Alcatraz
Quizás la prisión más famosa del mundo está en una pequeña isla en la bahía de San Francisco. Fue faro, fortaleza militar y finalmente prisión; hoy es un museo. Decían que era imposible escapar, rodeada por un océano helado con corrientes fuertes que hacen nadar allí un riesgo mortal.
Pero tres presos lograron lo imposible: cavaron un túnel con una cucharilla y hasta hicieron cabezas de papel maché para engañar al guardia nocturno cuando miraba sus camas. Probablemente huyeron en bote y sobrevivieron, porque nunca más se supo de ellos.

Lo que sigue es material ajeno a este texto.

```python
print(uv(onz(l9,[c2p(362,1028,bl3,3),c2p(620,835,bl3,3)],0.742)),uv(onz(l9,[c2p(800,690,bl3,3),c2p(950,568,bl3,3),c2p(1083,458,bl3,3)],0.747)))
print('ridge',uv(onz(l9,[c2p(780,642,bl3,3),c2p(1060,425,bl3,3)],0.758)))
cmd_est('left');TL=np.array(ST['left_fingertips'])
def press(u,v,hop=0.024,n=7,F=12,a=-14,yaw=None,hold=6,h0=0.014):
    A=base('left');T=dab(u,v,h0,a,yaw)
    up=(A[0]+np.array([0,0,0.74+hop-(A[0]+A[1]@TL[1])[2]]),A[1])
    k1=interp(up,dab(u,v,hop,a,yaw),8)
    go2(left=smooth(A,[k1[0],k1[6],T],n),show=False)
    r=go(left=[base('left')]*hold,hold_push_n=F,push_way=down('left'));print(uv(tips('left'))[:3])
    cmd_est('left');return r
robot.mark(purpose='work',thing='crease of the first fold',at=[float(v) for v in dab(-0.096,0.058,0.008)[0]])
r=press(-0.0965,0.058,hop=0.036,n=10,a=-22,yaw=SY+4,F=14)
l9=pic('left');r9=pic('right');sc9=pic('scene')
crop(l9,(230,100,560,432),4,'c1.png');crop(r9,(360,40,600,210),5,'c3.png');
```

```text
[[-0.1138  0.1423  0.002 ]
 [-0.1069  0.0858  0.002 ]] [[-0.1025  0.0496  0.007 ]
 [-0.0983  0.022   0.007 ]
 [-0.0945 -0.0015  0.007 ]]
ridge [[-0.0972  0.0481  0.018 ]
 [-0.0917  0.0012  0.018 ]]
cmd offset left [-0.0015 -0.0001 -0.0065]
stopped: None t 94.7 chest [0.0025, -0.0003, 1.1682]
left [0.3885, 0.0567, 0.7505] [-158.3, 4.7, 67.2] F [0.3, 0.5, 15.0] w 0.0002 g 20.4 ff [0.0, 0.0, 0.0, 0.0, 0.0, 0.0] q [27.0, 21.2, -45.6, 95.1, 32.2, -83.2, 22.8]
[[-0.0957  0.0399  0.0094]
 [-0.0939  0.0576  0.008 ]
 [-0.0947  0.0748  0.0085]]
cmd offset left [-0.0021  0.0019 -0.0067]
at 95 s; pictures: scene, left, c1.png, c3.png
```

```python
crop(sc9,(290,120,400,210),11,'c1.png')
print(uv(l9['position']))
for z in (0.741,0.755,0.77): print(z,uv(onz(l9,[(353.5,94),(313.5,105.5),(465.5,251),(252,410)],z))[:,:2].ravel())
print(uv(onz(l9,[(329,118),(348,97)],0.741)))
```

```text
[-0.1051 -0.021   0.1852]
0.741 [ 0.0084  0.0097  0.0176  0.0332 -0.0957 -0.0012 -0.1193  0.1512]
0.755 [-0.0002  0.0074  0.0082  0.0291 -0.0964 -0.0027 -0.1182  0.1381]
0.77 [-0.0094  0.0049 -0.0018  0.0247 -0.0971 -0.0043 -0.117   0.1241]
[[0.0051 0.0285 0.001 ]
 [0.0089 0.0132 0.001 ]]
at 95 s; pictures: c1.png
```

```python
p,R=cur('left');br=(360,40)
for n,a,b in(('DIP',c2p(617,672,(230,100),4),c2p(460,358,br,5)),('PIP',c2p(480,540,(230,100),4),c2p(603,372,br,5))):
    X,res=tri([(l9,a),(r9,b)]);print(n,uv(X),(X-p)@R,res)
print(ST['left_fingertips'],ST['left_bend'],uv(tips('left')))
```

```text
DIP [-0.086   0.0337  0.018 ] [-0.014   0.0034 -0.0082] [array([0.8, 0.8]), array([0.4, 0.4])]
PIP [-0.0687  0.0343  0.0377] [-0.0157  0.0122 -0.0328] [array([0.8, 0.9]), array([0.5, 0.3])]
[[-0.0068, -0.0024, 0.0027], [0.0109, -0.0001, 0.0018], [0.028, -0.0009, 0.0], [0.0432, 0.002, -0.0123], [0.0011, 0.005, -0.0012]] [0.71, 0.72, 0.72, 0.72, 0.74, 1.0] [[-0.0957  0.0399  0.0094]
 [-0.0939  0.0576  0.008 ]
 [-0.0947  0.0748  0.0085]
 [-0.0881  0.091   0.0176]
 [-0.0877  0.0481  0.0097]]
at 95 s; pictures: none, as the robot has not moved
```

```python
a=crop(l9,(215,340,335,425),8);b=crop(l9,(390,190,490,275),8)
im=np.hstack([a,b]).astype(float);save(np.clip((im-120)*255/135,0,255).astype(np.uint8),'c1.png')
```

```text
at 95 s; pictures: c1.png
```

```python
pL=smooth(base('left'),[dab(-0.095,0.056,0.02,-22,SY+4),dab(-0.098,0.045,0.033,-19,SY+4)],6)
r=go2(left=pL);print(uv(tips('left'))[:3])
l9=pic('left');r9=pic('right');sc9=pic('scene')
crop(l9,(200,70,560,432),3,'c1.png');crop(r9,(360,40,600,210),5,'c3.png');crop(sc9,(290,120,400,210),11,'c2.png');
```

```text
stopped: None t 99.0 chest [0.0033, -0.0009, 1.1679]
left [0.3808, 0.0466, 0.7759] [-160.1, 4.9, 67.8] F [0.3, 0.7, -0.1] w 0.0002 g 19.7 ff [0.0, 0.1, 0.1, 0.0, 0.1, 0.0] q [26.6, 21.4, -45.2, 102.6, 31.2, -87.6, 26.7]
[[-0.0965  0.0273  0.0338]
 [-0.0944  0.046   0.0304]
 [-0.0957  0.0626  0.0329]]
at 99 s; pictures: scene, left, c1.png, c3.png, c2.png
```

Manipulación al máximo nivel
Quizás conozcas a Frank Abagnale por la película “Atrápame si puedes”, donde Leonardo DiCaprio interpreta a este increíble estafador. Frank escapó de prisión haciéndose pasar por inspector con una falsa credencial del FBI. Los guardias creyeron que venía a evaluar la seguridad y los derechos de los presos, y lo dejaron salir sin sospechar.
Granada de fruta
Michel Vajour, un ladrón de bancos, escapó gracias a que su esposa le llevó duraznos pelados pintados para parecer granadas de mano. Nadine aprendió a pilotar un helicóptero y logró aterrizar en el techo de la prisión La Santé en París para recoger a su marido. ¡Y lo consiguió!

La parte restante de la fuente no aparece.